Quais os riscos do consumo em excesso da vitamina D?

É importante destacar que o excesso de vitamina D só ocorre por meio da suplementação!! Isto porque os alimentos não contam com quantidades grandes da substância e a obtenção dela por meio dos raios solares é regulada pela pele, que cessa a produção de vitamina quando atinge os valores necessários. Porém, o excesso por meio dos suplementos mal administrados pode ser muito arriscado. Há a possiblidade de ocorrer a elevação da concentração de cálcio no sangue e isso pode provocar a calcificação de vários tecidos, sendo que o mais afetado é o rim, que chega até mesmo a perder sua função!

Quem tem deficiência de vitamina D uma vez vai ter para sempre?

Não, a deficiência pode ser revertida.

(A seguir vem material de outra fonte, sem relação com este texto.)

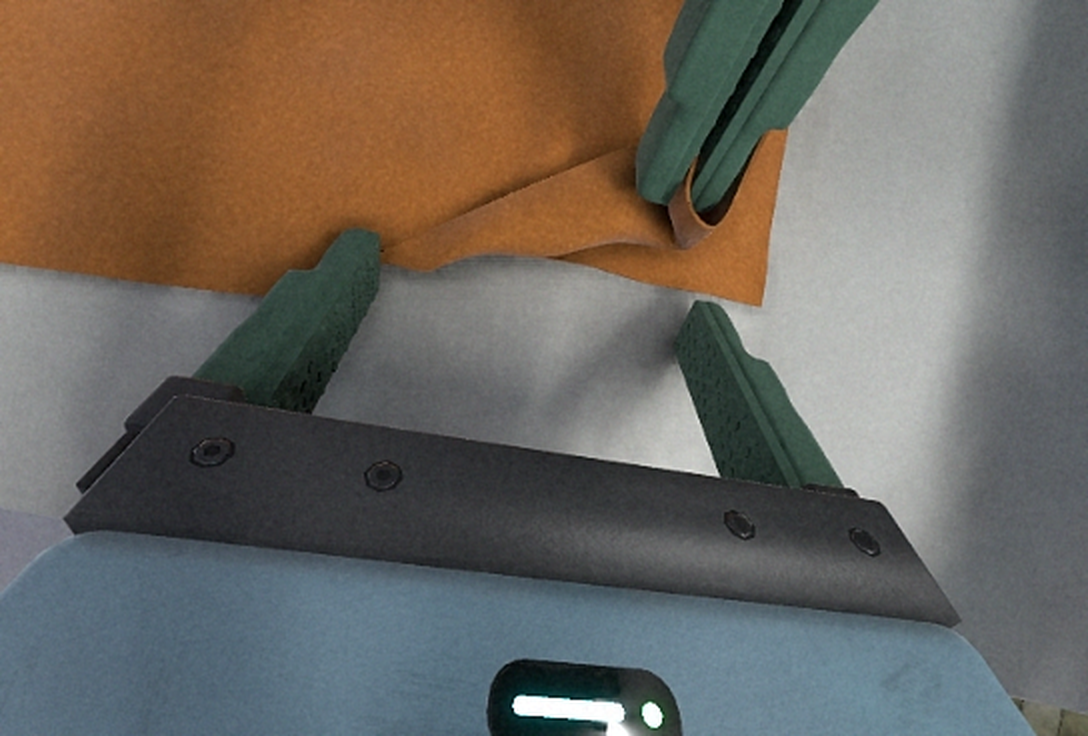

É possível fazer esta correção do quadro por meio de suplementação, lembrando que esta alternativa é válida somente após a orientação médica, e/ou tomando sol sem proteção solar nos braços e pernas durante vinte minutos todos os dias.

As janelas podem atrapalhar a absorção de vitamina D?

Sim, elas impedem a absorção. Isto ocorre porque os raios ultravioletas do tipo B (UVB), capazes de ativar a síntese da vitamina D, não conseguem atravessar os vidros.